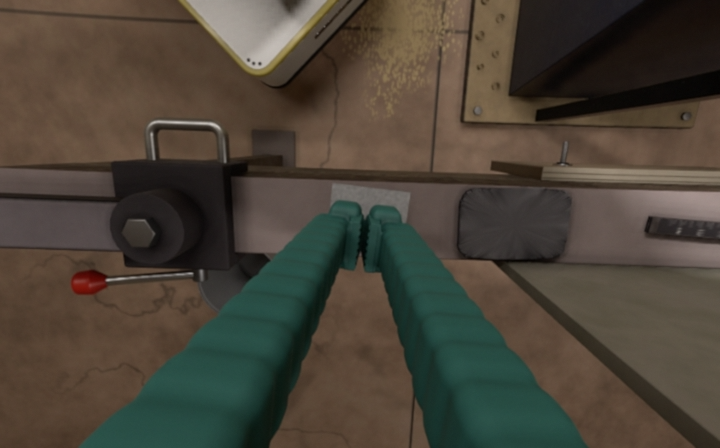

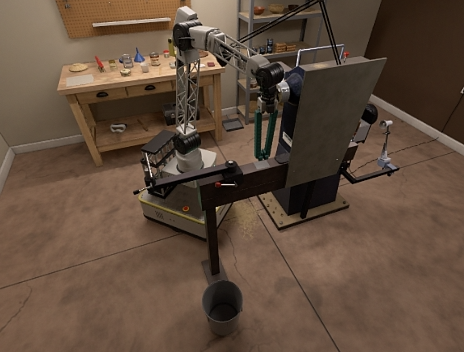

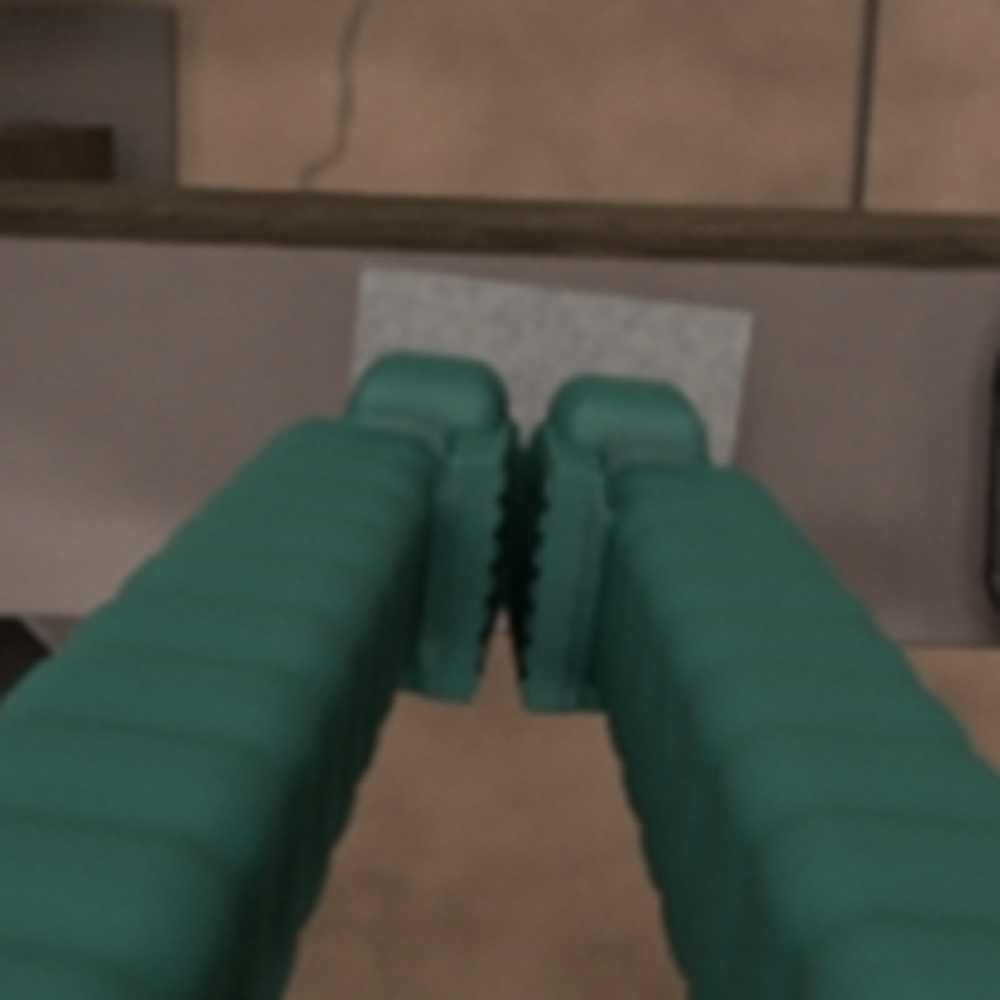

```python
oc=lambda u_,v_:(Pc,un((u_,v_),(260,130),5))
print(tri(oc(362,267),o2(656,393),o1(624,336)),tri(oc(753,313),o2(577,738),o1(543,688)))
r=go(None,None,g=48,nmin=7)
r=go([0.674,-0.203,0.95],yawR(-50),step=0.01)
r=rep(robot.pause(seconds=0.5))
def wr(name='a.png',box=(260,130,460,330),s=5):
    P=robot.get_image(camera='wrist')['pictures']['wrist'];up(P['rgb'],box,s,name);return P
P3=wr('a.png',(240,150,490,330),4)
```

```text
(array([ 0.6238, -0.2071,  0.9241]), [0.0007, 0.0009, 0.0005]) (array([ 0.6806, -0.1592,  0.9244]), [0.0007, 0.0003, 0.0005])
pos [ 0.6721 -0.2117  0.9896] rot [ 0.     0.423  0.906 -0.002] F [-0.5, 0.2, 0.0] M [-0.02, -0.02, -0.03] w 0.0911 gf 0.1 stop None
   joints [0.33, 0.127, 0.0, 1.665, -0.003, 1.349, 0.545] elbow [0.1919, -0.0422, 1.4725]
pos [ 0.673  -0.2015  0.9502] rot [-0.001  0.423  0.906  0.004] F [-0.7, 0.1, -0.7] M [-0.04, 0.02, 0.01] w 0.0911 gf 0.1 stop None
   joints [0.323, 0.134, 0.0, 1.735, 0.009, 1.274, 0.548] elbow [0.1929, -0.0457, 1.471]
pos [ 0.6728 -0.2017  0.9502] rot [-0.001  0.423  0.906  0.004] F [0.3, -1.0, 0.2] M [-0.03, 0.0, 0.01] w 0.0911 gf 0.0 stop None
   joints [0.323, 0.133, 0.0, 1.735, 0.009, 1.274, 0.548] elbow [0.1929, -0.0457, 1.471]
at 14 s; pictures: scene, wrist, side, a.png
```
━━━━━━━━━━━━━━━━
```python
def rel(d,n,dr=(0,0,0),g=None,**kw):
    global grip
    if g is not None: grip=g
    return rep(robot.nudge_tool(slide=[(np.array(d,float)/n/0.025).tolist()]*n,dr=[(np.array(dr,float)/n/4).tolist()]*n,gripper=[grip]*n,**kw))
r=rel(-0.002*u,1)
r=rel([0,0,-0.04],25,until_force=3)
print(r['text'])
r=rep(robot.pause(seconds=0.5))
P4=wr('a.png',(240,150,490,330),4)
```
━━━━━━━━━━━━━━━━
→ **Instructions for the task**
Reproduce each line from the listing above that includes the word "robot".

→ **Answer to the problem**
r=rep(robot.pause(seconds=0.5))
    P=robot.get_image(camera='wrist')['pictures']['wrist'];up(P['rgb'],box,s,name);return P
    return rep(robot.nudge_tool(slide=[(np.array(d,float)/n/0.025).tolist()]*n,dr=[(np.array(dr,float)/n/4).tolist()]*n,gripper=[grip]*n,**kw))
r=rep(robot.pause(seconds=0.5))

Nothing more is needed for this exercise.